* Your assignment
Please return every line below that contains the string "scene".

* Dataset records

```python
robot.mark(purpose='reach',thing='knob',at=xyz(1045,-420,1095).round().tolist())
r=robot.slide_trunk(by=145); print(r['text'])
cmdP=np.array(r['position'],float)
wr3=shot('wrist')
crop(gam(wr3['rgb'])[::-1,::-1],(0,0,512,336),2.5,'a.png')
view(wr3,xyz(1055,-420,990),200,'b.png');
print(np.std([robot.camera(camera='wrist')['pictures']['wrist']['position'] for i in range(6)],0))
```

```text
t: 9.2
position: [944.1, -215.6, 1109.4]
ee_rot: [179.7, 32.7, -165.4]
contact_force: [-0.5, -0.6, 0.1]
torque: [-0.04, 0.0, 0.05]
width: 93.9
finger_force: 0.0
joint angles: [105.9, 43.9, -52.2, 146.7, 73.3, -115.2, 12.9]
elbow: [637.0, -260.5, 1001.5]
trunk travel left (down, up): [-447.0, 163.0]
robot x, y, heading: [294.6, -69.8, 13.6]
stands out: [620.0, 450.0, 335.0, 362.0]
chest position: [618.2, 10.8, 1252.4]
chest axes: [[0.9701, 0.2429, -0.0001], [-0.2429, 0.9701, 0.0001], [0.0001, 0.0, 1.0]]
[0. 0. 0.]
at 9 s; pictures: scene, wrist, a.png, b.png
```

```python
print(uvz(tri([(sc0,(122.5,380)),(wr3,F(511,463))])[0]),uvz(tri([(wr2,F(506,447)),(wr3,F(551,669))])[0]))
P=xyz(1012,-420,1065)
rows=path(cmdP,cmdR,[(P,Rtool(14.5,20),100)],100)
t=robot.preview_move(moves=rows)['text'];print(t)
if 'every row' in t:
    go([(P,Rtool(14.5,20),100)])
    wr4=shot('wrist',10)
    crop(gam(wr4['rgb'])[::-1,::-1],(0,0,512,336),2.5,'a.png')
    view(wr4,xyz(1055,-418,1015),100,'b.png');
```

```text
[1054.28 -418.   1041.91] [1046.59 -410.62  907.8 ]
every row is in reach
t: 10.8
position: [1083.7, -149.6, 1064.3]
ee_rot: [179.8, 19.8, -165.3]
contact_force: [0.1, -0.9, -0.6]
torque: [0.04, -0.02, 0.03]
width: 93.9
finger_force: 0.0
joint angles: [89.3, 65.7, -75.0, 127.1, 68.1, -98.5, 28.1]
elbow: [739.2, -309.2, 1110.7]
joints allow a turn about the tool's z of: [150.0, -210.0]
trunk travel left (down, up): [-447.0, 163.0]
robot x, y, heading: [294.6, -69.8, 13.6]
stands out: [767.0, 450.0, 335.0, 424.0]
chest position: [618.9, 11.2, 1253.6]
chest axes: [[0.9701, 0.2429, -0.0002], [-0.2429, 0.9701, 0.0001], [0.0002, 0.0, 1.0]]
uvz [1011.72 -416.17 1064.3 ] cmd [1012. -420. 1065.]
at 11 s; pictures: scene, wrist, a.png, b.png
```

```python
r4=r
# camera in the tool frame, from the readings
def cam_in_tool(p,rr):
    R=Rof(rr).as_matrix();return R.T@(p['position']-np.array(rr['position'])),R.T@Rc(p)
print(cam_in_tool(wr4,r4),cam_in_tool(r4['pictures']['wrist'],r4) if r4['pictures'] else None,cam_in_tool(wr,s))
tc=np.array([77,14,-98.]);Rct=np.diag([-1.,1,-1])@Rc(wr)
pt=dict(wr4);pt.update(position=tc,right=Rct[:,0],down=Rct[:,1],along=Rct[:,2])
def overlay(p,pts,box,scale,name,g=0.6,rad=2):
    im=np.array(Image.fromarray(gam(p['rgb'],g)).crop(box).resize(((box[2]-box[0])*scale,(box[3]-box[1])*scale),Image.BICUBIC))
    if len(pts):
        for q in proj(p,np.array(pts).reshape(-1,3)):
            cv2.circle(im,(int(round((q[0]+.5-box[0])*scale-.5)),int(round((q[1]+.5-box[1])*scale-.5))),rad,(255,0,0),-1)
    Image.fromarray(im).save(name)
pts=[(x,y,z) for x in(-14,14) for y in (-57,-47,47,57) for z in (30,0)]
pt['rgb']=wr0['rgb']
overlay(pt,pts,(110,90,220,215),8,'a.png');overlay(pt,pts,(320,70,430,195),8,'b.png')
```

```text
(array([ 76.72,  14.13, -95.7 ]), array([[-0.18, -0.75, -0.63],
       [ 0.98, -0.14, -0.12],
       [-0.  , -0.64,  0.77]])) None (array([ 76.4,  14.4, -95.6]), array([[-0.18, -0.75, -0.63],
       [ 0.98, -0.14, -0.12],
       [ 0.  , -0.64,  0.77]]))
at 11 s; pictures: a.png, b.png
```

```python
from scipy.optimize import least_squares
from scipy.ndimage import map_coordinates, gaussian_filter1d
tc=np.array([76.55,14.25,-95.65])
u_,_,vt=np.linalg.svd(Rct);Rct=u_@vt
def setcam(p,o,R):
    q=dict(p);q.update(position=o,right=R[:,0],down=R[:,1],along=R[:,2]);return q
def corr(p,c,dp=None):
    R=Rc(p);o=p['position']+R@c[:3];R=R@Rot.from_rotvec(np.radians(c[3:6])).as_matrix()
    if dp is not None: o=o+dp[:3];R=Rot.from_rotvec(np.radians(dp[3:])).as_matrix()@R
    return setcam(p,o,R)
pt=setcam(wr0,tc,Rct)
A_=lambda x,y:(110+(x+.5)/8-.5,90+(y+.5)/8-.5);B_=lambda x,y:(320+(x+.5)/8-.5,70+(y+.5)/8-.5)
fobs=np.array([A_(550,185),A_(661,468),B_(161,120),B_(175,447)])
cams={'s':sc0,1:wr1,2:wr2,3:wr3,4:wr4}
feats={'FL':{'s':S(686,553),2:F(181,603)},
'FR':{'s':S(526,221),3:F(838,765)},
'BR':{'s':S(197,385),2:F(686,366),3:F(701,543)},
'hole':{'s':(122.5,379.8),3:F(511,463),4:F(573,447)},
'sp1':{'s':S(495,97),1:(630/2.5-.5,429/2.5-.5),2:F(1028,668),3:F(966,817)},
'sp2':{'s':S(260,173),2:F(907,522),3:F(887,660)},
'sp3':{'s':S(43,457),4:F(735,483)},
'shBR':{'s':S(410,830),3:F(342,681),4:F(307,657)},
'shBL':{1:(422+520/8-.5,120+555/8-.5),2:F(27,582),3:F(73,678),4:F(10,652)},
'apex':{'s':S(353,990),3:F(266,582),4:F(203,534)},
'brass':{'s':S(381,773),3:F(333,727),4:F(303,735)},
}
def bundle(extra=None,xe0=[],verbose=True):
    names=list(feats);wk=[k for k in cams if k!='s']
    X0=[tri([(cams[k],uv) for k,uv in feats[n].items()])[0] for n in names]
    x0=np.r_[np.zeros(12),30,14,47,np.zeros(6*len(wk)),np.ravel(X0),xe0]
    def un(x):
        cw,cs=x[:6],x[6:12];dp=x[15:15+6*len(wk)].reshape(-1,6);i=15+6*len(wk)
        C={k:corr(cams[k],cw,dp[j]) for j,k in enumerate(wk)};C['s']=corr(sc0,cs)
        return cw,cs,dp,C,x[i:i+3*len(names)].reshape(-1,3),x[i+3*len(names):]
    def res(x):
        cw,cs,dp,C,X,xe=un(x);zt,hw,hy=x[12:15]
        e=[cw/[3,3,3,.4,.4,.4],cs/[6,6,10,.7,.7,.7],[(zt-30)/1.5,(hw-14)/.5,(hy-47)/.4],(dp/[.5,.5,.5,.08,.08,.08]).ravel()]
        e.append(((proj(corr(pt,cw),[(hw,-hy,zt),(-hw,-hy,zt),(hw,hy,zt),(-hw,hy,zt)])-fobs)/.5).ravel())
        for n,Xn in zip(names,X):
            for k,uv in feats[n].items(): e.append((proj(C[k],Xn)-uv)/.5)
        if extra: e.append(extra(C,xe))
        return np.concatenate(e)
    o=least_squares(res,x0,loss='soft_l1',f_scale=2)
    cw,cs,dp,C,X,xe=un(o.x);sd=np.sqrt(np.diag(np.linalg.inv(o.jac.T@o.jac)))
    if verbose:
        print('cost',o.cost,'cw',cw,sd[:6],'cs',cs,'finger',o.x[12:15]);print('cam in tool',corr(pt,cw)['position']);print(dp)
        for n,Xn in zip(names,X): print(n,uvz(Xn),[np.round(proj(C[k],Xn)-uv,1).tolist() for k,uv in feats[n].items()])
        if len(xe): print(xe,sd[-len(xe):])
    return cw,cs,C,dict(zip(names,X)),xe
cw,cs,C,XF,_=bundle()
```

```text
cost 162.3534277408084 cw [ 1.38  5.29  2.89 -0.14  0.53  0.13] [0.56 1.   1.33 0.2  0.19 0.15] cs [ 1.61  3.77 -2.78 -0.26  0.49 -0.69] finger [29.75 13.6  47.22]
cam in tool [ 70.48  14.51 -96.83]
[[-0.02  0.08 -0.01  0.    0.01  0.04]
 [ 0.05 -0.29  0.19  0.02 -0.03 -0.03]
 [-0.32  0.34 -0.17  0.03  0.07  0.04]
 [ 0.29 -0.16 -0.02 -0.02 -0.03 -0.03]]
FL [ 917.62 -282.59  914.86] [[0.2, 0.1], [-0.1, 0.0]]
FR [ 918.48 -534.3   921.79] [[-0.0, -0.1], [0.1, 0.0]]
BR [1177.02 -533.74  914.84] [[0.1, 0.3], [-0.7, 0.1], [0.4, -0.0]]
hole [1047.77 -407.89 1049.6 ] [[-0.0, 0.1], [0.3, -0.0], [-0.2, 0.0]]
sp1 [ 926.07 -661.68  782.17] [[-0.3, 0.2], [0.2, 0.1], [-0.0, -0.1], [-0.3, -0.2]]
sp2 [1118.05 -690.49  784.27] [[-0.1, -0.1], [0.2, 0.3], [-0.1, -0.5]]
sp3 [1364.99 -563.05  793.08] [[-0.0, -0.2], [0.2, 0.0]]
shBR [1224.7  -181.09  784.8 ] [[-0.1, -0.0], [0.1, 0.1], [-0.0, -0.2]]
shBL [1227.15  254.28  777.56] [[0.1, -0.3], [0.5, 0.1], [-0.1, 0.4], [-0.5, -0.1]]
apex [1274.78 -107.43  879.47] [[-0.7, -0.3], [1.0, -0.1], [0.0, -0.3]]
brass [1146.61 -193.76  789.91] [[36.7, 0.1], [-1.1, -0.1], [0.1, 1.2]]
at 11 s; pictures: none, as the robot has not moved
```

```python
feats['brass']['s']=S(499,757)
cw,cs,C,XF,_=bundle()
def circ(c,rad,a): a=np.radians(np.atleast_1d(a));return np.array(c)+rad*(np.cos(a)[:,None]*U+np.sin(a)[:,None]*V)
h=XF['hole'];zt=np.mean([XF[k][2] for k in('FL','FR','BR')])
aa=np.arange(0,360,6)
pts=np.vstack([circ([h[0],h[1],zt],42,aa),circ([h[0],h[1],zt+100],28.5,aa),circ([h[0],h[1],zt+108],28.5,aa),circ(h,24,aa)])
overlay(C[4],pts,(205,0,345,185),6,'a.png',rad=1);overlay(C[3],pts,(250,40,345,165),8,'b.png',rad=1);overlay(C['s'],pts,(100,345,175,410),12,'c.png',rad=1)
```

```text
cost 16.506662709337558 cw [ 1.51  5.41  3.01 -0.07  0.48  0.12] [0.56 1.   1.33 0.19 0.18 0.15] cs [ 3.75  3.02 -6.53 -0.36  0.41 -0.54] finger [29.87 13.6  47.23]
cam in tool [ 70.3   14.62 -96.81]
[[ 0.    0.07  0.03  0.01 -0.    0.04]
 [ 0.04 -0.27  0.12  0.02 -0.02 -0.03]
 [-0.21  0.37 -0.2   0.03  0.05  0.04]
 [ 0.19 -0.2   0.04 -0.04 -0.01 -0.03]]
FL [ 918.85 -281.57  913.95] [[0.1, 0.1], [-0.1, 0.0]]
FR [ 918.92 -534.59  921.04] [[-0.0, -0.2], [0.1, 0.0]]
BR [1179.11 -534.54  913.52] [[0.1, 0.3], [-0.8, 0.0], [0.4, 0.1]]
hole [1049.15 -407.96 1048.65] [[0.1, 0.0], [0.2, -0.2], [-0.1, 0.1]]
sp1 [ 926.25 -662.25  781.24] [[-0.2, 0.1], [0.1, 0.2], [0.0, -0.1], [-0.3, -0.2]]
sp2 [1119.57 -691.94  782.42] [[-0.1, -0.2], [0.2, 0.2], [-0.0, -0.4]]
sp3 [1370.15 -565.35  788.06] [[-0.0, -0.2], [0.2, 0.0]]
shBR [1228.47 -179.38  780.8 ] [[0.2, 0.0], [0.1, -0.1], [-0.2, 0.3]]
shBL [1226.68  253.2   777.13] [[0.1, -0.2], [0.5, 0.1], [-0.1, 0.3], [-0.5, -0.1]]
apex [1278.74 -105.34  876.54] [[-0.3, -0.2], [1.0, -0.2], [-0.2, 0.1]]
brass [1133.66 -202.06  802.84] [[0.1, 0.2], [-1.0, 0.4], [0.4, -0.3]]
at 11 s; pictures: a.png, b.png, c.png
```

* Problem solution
at 9 s; pictures: scene, wrist, a.png, b.png
at 11 s; pictures: scene, wrist, a.png, b.png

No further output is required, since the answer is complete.